Sepsis is a complex, serious condition that affects more than 400,000 people in the US each year. It begins when a bacterial infection produces endotoxins called lipopolysaccharides that bind to endothelial cells lining the insides of blood vessels. This binding causes oxidative stress and an influx of calcium, activating the endothelial cells and increasing the expression of pro-inflammatory molecules. This activation, in turn, kicks off a chain of cellular events in which the normal immune reaction is overstimulated and the immune system attacks the body's own organs and tissues, culminating in unchecked inflammation. Lung inflammation, a common feature of sepsis, can lead to edema (fluid in the lungs) and possibly death. Sepsis is currently treated with antibiotic therapy, but its efficacy is limited.

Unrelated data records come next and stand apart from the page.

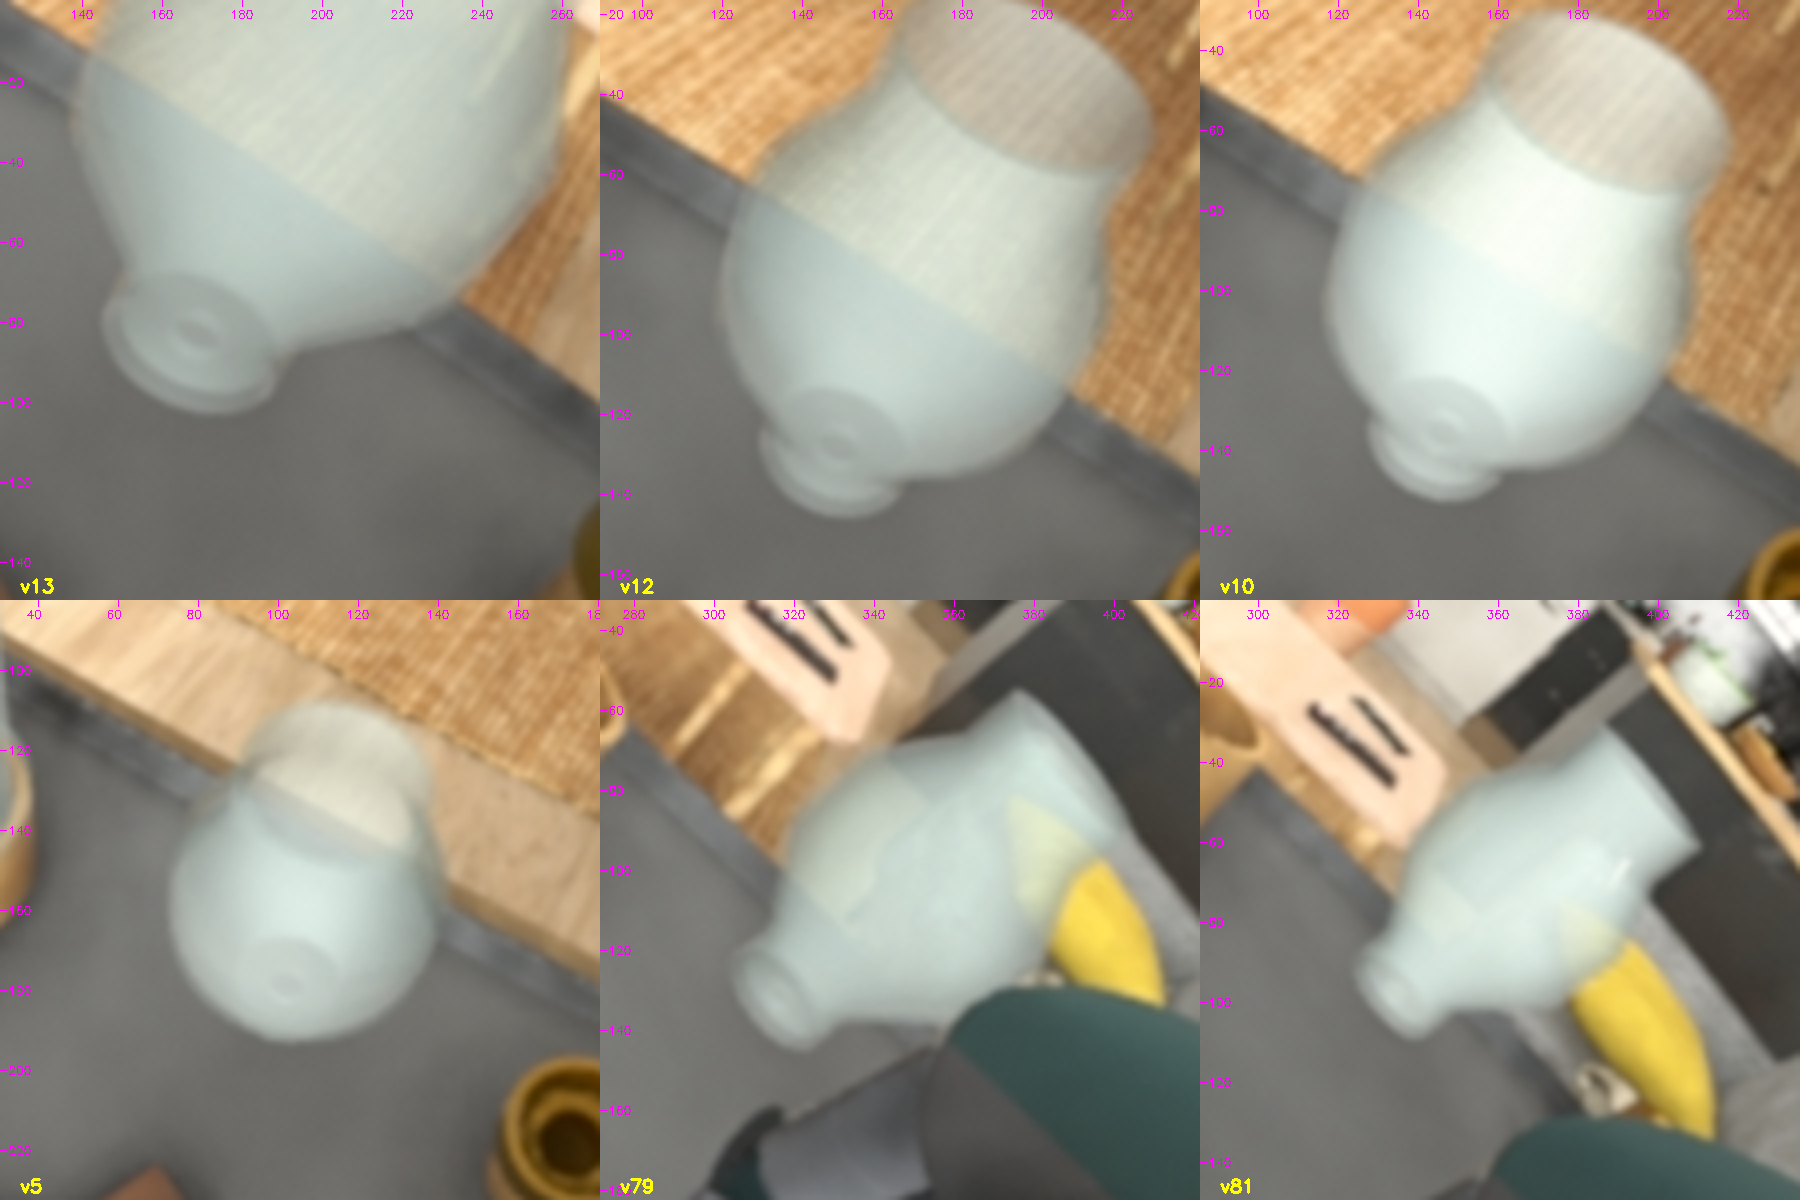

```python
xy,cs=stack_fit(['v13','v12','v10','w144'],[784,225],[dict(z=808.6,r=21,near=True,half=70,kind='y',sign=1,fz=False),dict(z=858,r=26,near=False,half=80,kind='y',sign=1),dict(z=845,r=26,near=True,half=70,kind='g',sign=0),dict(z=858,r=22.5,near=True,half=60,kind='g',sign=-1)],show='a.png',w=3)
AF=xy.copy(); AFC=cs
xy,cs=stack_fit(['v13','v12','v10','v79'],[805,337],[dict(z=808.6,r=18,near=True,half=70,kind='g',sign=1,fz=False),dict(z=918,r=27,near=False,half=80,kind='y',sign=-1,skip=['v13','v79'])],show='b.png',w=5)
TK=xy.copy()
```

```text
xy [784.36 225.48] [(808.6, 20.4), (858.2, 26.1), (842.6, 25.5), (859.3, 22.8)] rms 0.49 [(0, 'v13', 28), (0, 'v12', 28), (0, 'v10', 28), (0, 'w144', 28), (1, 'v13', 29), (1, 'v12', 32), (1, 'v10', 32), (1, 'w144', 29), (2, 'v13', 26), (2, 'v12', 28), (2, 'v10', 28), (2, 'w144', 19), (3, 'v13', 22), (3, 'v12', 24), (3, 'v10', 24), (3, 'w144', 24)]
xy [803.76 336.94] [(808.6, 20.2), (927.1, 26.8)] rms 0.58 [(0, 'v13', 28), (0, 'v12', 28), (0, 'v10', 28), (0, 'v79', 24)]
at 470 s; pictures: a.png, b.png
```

“While antibiotics are improving, more than 25 percent of those who develop sepsis will die from it. This is partly because we don't fully understand the mechanisms behind the widespread inflammation it causes,” says Muniswamy Madesh, a biochemist at Temple University (Philadelphia, PA). Madesh and his collaborators recently reported that blocking the activity of a protein called STIM1 in endothelial cells can halt the sepsis cascade and protect against lung damage. “We've provided evidence indicating that without STIM1 driving calcium signaling, the exacerbation of inflammation can't occur,” Madesh explains. The study results provide new insight into the cellular processes underlying sepsis and may lead to new treatment strategies.

STIM1 is involved in calcium sensing and signaling, which is important in cellular communication, including the sequence of events that takes place in sepsis. To learn more about its role in sepsis, Madesh's group knocked out expression of STIM1 in endothelial cells of mice and compared them with wild-type mice after exposure to lipopolysaccharides. Calcium transport was disrupted in STIM1-deficient mice, interrupting the sepsis cascade and preventing lung injury (J. Clin. Invest. doi:10.1172/JCI65647; published online 25 January 2013). Blocking STIM1-driven calcium signaling using a small molecule called BTP2 also prevented lung damage. “Eliminating STIM1 or blocking the channel both reduced the permeability of the lungs' blood vessels and lessened lung edema. We can block this pathway using both genetic and pharmacological approaches, and both protected against endotoxin-induced lung inflammation,” Madesh summarized.

His team's future work includes developing new molecules that target STIM1 activation as potential therapeutic strategies. In addition to sepsis, such treatments could be useful in other diseases and conditions that involve STIM-driven calcium signaling, such as stroke.